Greens wipeout: Adam Bandt fighting to hold seat as Max Chandler-Mather ousted


Facing a complete wipeout of his party, Greens leader Adam Bandt took to social media just before midnight on Saturday to declare he would retain his seat.

That’s despite early results indicating the seat of Melbourne, which he has held since 2010, being a very tight race and yet to be called. Depending on preference flows, the final count could go against the incumbent.

The Greens are licking their wounds this morning after a reversal of the minor party’s 2022 election result, thanks in large part to a massive collapse of the Liberal vote bleeding seats to Labor.

Four years ago, the Greens bloc grew when three Queensland seats fell their way. They won Brisbane and Griffith and cemented the southeast corner of the state as heartland for the left-wing party.

But their rising star, Max Chandler-Mather, was ousted in Griffith and Stephen Bates lost in Brisbane to Labor’s Madonna Jarrett too after major swings against the Greens there.

Elizabeth Watson-Brown, the party’s other Queensland MP for the seat of Ryan, also looks like losing her seat in a devastating blow to hopes of a repeat of 2022.

But it is Chandler-Mather who the party will miss most. He had been hugely popular and established a profile for himself as a future party leader by campaigning hard on housing policy.

His notoriety grew around the country on the back of passionate speeches to parliament and fiery clashes with Labor. But things started to come undone for him after an appearance at a CFMEU rally in Brisbane in August.

Among the crowd were placards that portrayed the prime minister Anthony Albanese as Adolf Hitler next to the word “Albanazi”.

Labor pounced on the move, with Deputy PM Richard Marles declaring: “The Greens throw their lot in with thuggery” and Tanya Plibersek and Bill Shorten among those to pile on.

The CFMEU would later be linked to widespread corruption and criminality.

Chandler-Mather was also outspoken about the war on Gaza and his strong pro-Palestinian stance did not land with the electorate.

The brutal defeat in Queensland saw him front supporters on Saturday night.

“It is going to take time, it is going to be tough,” he said, before turning his focus back to the party.

“There is a reason that so much of the political establishment is happy about this result for us tonight — not because they think we’re beat, because they know what we’re capable of,” he said.

In a post to social media on Saturday night, Bandt claimed Chandler-Mather would be back.

“There’s never been a first term MP who has had the impact Max Chandler-Mather has had,” he wrote.

“He put the rental crisis firmly in the spotlight. He secured billions of dollars for social housing. He fed his local community with his own money. This is not the last we’ve seen of him.”

He lamented the loss of Bates, too, in Brisbane.

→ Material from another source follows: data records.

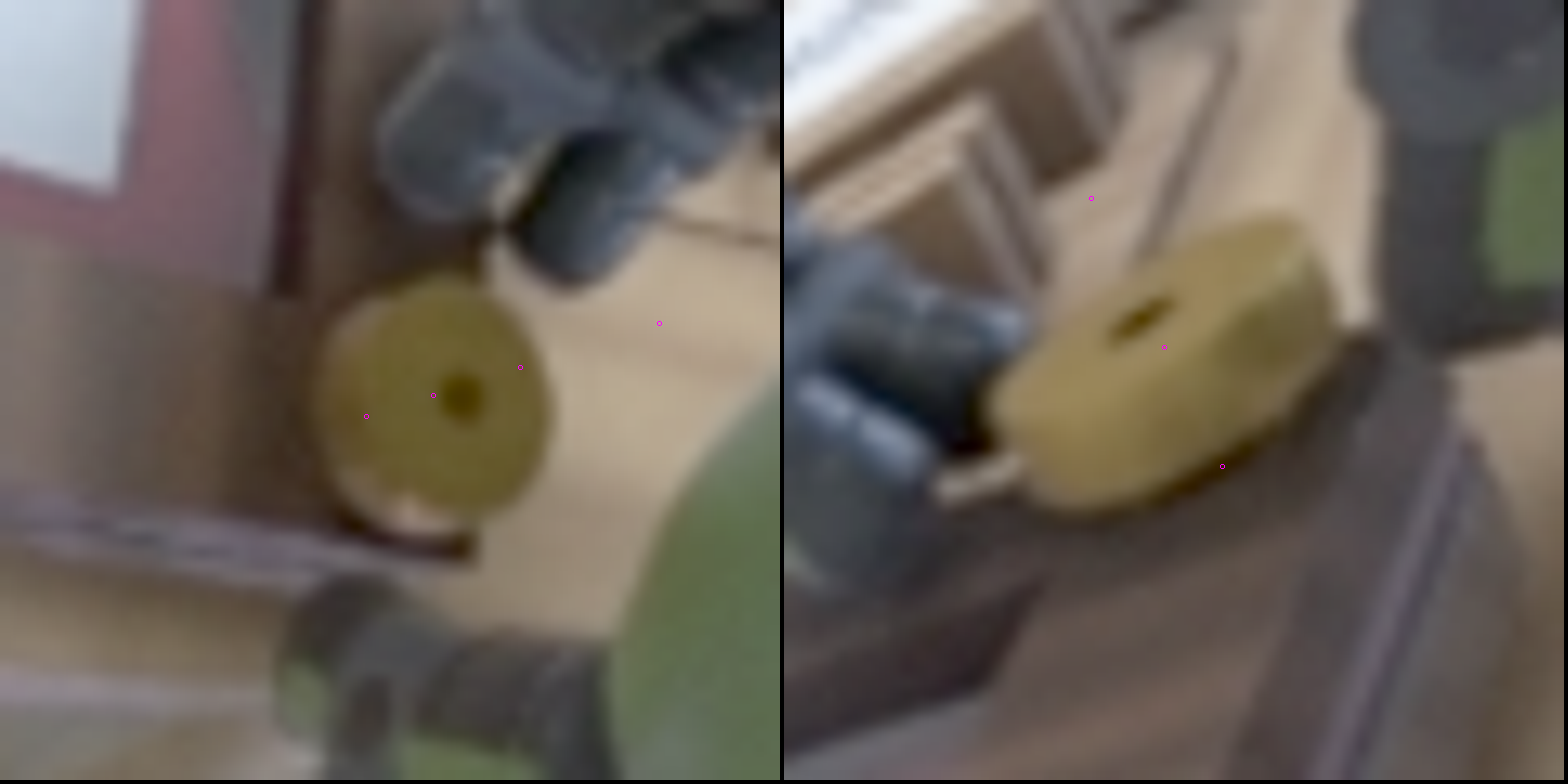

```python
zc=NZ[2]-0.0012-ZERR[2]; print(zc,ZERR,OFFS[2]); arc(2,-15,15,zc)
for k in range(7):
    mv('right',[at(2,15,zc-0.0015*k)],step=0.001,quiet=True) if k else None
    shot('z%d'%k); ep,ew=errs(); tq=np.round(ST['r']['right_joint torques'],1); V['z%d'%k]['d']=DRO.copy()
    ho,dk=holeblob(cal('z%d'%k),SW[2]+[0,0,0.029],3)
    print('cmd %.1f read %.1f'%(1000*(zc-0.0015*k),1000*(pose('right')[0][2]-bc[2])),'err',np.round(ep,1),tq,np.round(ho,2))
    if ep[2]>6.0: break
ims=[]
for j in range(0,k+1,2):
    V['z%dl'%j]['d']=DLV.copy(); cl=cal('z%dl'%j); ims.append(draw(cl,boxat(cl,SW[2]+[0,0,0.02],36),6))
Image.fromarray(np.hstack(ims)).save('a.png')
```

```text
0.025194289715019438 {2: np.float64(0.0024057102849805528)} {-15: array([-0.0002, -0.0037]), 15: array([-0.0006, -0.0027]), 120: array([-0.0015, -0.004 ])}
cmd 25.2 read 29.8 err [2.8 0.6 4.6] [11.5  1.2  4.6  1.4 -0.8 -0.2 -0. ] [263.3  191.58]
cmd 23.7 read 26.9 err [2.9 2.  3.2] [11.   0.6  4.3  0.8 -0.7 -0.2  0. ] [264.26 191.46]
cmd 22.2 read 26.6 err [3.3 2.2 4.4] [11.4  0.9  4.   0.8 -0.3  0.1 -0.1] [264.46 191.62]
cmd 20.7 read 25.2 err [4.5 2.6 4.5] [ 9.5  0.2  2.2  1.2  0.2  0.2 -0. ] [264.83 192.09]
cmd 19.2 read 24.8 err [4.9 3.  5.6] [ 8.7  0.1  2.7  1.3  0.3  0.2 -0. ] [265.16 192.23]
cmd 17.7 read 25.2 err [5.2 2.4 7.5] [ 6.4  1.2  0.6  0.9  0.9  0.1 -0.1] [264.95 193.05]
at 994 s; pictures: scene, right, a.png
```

“Stephen Bates has been an incredible voice for Brisbane. He went from a retail worker into the halls of Parliament, to holding big corporations accountable for three years. He has great things to come.”

Bandt, who tried to woo young voters by appearing for a DJ set with influencer Abbie Chatfield in March, is in a battle with Labor candidate Sarah Witty for the prized seat of Melbourne. That race remains too close to call.

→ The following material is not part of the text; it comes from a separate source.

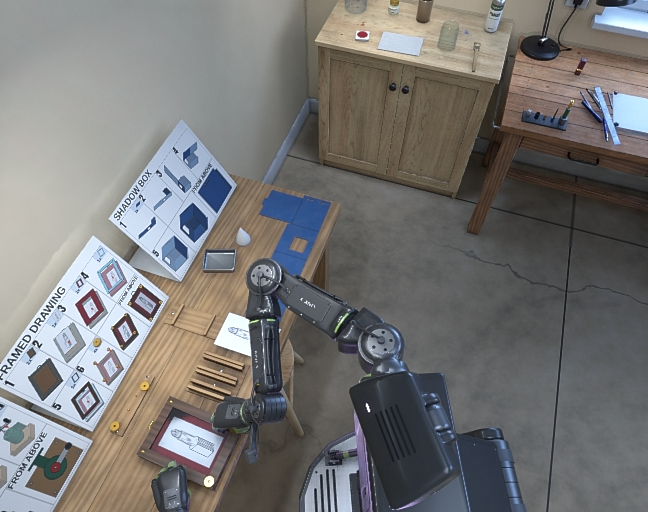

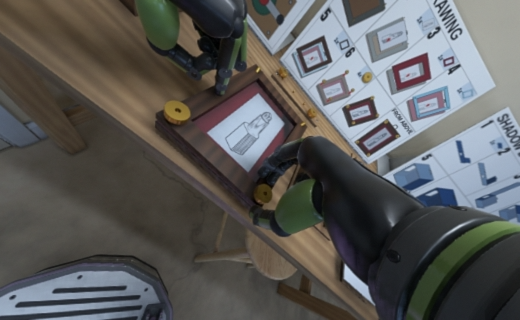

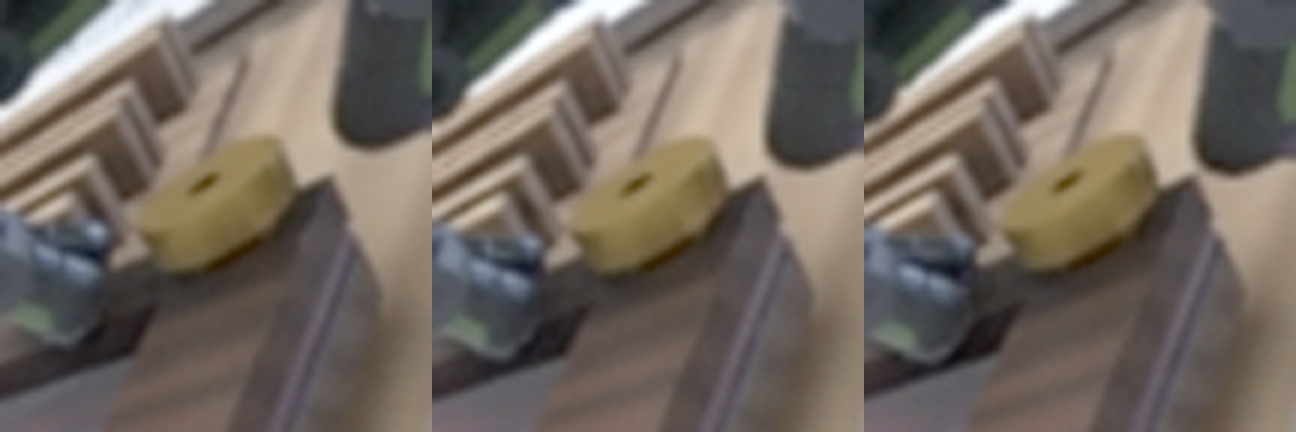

With 60 per cent of votes counted as of Sunday morning, Bandt leads by a slim margin. Ex-AFL star Anthony Koutoufides threw his hat in the ring but the Independent candidate received just 3 per cent of early votes.

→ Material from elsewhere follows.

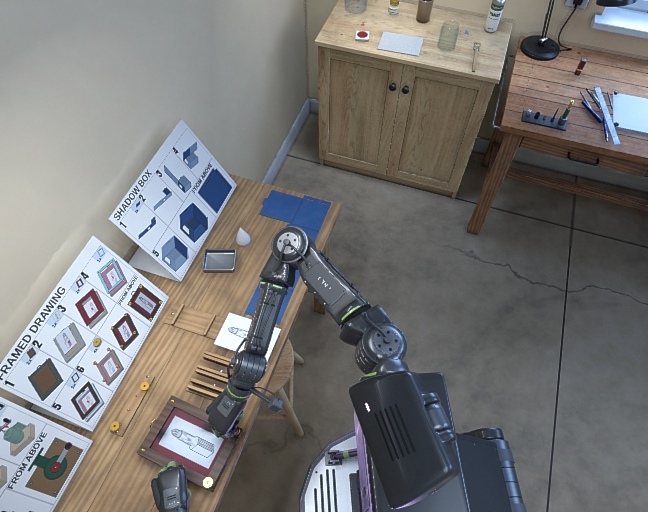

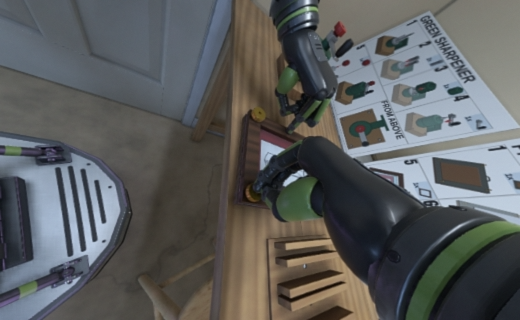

“The collapse in the Liberal vote means that Labor will win the seats of Griffith with Liberal preferences, and Brisbane too,” Bandt wrote.

But there was something to celebrate for the Greens, too.

“Together we have kicked Dutton out,” he wrote.

The Greens’ Samantha Ratnam is in a tight race for the Victorian seat of Wills, holding the slimmest of margins from Labor’s Peter Khalil.

In the NSW seat of Richmond, Labor’s Justine Elliot leads from Greens candidate Mandy Nolan with 71 per cent of the votes counted.

The Greens had focussed campaigning on young voters ahead of Saturday’s vote.

Bandt said the cohort would have an “incredibly powerful vote at this election”.

“They could (change) the outcome in a number of seats around the country,” he said.

“We’re facing some big challenges in this country that are really impacting on young people – rising house prices, rental stress, supermarket prices and the climate crisis, young have an amazing opportunity this election to keep Peter Dutton out and get the next government to act on those big issues.”